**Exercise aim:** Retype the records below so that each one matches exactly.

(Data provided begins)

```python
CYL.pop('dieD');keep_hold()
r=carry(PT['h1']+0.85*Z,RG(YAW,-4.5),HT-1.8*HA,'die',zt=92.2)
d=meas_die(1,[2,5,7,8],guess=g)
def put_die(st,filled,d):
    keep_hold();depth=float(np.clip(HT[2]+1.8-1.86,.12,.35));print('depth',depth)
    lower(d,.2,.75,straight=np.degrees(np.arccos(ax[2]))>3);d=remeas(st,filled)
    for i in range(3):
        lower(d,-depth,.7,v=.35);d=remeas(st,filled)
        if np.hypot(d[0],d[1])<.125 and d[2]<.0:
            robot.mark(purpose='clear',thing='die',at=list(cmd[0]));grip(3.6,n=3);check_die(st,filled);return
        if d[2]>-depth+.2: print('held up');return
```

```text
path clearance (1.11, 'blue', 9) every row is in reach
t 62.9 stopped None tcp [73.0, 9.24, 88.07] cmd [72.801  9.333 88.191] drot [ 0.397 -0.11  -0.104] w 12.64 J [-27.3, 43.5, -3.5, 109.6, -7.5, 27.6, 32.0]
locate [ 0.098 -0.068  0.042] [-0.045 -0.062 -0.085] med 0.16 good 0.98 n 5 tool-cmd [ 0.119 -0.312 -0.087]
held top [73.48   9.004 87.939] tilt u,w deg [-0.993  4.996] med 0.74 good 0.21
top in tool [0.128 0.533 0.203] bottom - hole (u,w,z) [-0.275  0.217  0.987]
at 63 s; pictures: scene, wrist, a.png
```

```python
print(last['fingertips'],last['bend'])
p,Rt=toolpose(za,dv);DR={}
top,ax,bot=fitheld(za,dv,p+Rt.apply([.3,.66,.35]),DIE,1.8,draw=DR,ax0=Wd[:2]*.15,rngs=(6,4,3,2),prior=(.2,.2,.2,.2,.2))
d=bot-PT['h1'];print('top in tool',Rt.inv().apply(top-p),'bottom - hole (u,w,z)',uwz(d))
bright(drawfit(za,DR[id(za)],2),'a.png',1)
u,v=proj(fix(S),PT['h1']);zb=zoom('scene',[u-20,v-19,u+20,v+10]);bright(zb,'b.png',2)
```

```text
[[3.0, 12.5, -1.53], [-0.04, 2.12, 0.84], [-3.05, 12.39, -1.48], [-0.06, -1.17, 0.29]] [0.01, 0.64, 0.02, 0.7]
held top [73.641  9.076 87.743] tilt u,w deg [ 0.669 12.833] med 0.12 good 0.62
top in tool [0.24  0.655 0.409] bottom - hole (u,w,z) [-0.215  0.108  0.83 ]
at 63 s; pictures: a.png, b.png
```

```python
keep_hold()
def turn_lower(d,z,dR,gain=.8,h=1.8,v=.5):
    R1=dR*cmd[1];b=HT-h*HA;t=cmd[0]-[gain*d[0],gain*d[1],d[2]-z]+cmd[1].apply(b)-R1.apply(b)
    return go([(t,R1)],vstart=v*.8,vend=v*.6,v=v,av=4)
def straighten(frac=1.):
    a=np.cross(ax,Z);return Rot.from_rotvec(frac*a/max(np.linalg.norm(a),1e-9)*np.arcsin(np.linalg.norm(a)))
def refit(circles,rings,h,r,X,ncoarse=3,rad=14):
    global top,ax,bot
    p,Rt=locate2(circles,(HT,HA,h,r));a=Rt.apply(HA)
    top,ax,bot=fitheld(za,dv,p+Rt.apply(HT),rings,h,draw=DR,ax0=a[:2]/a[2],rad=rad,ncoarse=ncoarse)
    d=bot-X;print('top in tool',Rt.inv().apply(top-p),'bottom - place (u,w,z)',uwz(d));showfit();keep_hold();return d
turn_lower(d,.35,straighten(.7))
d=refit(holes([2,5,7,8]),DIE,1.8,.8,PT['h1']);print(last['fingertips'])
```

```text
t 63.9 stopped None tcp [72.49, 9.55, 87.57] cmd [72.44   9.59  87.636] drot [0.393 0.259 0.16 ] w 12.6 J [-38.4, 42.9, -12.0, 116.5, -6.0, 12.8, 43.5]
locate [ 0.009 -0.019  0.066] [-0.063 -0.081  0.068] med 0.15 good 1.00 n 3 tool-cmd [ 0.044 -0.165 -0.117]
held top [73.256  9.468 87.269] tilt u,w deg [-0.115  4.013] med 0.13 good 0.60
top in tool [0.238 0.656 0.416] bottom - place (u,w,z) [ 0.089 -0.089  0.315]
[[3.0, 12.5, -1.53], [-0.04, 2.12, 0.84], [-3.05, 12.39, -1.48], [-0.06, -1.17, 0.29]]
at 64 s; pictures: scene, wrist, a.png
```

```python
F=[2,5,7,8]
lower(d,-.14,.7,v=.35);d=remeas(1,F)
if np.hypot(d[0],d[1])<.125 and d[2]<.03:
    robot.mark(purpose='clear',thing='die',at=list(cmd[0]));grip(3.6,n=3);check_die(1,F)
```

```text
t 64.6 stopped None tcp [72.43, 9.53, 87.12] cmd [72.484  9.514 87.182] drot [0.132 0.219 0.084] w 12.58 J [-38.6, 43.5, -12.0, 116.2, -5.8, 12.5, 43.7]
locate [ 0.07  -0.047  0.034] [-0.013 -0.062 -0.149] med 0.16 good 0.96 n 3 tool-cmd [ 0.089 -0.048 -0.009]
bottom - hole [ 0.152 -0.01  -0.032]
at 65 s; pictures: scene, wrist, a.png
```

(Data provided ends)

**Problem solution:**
```python
CYL.pop('dieD');keep_hold()
r=carry(PT['h1']+0.85*Z,RG(YAW,-4.5),HT-1.8*HA,'die',zt=92.2)
d=meas_die(1,[2,5,7,8],guess=g)
def put_die(st,filled,d):
    keep_hold();depth=float(np.clip(HT[2]+1.8-1.86,.12,.35));print('depth',depth)
    lower(d,.2,.75,straight=np.degrees(np.arccos(ax[2]))>3);d=remeas(st,filled)
    for i in range(3):
        lower(d,-depth,.7,v=.35);d=remeas(st,filled)
        if np.hypot(d[0],d[1])<.125 and d[2]<.0:
            robot.mark(purpose='clear',thing='die',at=list(cmd[0]));grip(3.6,n=3);check_die(st,filled);return
        if d[2]>-depth+.2: print('held up');return
```

```text
path clearance (1.11, 'blue', 9) every row is in reach
t 62.9 stopped None tcp [73.0, 9.24, 88.07] cmd [72.801  9.333 88.191] drot [ 0.397 -0.11  -0.104] w 12.64 J [-27.3, 43.5, -3.5, 109.6, -7.5, 27.6, 32.0]
locate [ 0.098 -0.068  0.042] [-0.045 -0.062 -0.085] med 0.16 good 0.98 n 5 tool-cmd [ 0.119 -0.312 -0.087]
held top [73.48   9.004 87.939] tilt u,w deg [-0.993  4.996] med 0.74 good 0.21
top in tool [0.128 0.533 0.203] bottom - hole (u,w,z) [-0.275  0.217  0.987]
at 63 s; pictures: scene, wrist, a.png
```

```python
print(last['fingertips'],last['bend'])
p,Rt=toolpose(za,dv);DR={}
top,ax,bot=fitheld(za,dv,p+Rt.apply([.3,.66,.35]),DIE,1.8,draw=DR,ax0=Wd[:2]*.15,rngs=(6,4,3,2),prior=(.2,.2,.2,.2,.2))
d=bot-PT['h1'];print('top in tool',Rt.inv().apply(top-p),'bottom - hole (u,w,z)',uwz(d))
bright(drawfit(za,DR[id(za)],2),'a.png',1)
u,v=proj(fix(S),PT['h1']);zb=zoom('scene',[u-20,v-19,u+20,v+10]);bright(zb,'b.png',2)
```

```text
[[3.0, 12.5, -1.53], [-0.04, 2.12, 0.84], [-3.05, 12.39, -1.48], [-0.06, -1.17, 0.29]] [0.01, 0.64, 0.02, 0.7]
held top [73.641  9.076 87.743] tilt u,w deg [ 0.669 12.833] med 0.12 good 0.62
top in tool [0.24  0.655 0.409] bottom - hole (u,w,z) [-0.215  0.108  0.83 ]
at 63 s; pictures: a.png, b.png
```

```python
keep_hold()
def turn_lower(d,z,dR,gain=.8,h=1.8,v=.5):
    R1=dR*cmd[1];b=HT-h*HA;t=cmd[0]-[gain*d[0],gain*d[1],d[2]-z]+cmd[1].apply(b)-R1.apply(b)
    return go([(t,R1)],vstart=v*.8,vend=v*.6,v=v,av=4)
def straighten(frac=1.):
    a=np.cross(ax,Z);return Rot.from_rotvec(frac*a/max(np.linalg.norm(a),1e-9)*np.arcsin(np.linalg.norm(a)))
def refit(circles,rings,h,r,X,ncoarse=3,rad=14):
    global top,ax,bot
    p,Rt=locate2(circles,(HT,HA,h,r));a=Rt.apply(HA)
    top,ax,bot=fitheld(za,dv,p+Rt.apply(HT),rings,h,draw=DR,ax0=a[:2]/a[2],rad=rad,ncoarse=ncoarse)
    d=bot-X;print('top in tool',Rt.inv().apply(top-p),'bottom - place (u,w,z)',uwz(d));showfit();keep_hold();return d
turn_lower(d,.35,straighten(.7))
d=refit(holes([2,5,7,8]),DIE,1.8,.8,PT['h1']);print(last['fingertips'])
```

```text
t 63.9 stopped None tcp [72.49, 9.55, 87.57] cmd [72.44   9.59  87.636] drot [0.393 0.259 0.16 ] w 12.6 J [-38.4, 42.9, -12.0, 116.5, -6.0, 12.8, 43.5]
locate [ 0.009 -0.019  0.066] [-0.063 -0.081  0.068] med 0.15 good 1.00 n 3 tool-cmd [ 0.044 -0.165 -0.117]
held top [73.256  9.468 87.269] tilt u,w deg [-0.115  4.013] med 0.13 good 0.60
top in tool [0.238 0.656 0.416] bottom - place (u,w,z) [ 0.089 -0.089  0.315]
[[3.0, 12.5, -1.53], [-0.04, 2.12, 0.84], [-3.05, 12.39, -1.48], [-0.06, -1.17, 0.29]]
at 64 s; pictures: scene, wrist, a.png
```

```python
F=[2,5,7,8]
lower(d,-.14,.7,v=.35);d=remeas(1,F)
if np.hypot(d[0],d[1])<.125 and d[2]<.03:
    robot.mark(purpose='clear',thing='die',at=list(cmd[0]));grip(3.6,n=3);check_die(1,F)
```

```text
t 64.6 stopped None tcp [72.43, 9.53, 87.12] cmd [72.484  9.514 87.182] drot [0.132 0.219 0.084] w 12.58 J [-38.6, 43.5, -12.0, 116.2, -5.8, 12.5, 43.7]
locate [ 0.07  -0.047  0.034] [-0.013 -0.062 -0.149] med 0.16 good 0.96 n 3 tool-cmd [ 0.089 -0.048 -0.009]
bottom - hole [ 0.152 -0.01  -0.032]
at 65 s; pictures: scene, wrist, a.png
```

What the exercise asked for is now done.